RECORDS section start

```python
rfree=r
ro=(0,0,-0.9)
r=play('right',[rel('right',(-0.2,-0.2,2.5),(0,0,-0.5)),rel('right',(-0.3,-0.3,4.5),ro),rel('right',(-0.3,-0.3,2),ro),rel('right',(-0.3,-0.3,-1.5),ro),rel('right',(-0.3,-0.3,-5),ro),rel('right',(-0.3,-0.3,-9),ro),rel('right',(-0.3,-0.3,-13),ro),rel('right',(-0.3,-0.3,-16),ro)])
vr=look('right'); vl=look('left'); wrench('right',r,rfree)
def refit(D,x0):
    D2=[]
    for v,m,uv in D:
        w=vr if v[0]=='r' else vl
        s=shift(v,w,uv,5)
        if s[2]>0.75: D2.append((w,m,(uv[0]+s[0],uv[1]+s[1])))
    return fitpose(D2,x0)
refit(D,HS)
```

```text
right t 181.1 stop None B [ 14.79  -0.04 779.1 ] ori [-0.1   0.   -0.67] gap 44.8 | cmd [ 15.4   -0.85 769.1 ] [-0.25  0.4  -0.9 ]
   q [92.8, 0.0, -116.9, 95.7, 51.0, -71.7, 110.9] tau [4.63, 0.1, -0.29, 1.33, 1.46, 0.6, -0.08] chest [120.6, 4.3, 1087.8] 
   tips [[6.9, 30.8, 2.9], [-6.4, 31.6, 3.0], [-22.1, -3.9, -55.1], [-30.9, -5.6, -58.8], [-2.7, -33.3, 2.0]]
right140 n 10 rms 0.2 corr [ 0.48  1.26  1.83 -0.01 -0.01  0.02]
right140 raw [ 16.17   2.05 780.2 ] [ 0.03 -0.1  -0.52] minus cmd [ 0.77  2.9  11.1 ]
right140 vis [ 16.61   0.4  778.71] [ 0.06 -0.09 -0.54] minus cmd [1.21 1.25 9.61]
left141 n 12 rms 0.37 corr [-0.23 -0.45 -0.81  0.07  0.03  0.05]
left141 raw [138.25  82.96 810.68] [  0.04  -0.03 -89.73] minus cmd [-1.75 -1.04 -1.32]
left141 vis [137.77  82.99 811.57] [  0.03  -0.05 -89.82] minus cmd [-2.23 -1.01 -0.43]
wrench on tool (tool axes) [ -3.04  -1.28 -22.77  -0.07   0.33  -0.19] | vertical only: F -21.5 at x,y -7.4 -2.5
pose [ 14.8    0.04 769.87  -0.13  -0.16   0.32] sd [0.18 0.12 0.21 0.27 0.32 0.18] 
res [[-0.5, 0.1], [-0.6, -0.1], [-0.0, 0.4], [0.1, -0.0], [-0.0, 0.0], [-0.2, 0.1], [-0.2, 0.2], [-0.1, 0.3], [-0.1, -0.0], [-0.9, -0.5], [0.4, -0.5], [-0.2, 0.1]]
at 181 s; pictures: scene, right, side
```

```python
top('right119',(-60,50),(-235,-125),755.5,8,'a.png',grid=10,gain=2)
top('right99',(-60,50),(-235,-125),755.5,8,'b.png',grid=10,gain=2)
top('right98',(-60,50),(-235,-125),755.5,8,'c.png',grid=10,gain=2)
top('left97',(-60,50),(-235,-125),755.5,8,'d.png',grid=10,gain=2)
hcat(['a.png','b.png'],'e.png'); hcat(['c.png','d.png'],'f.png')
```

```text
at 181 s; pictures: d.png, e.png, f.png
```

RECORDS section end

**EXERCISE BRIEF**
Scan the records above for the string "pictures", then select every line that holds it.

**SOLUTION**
at 181 s; pictures: scene, right, side
at 181 s; pictures: d.png, e.png, f.png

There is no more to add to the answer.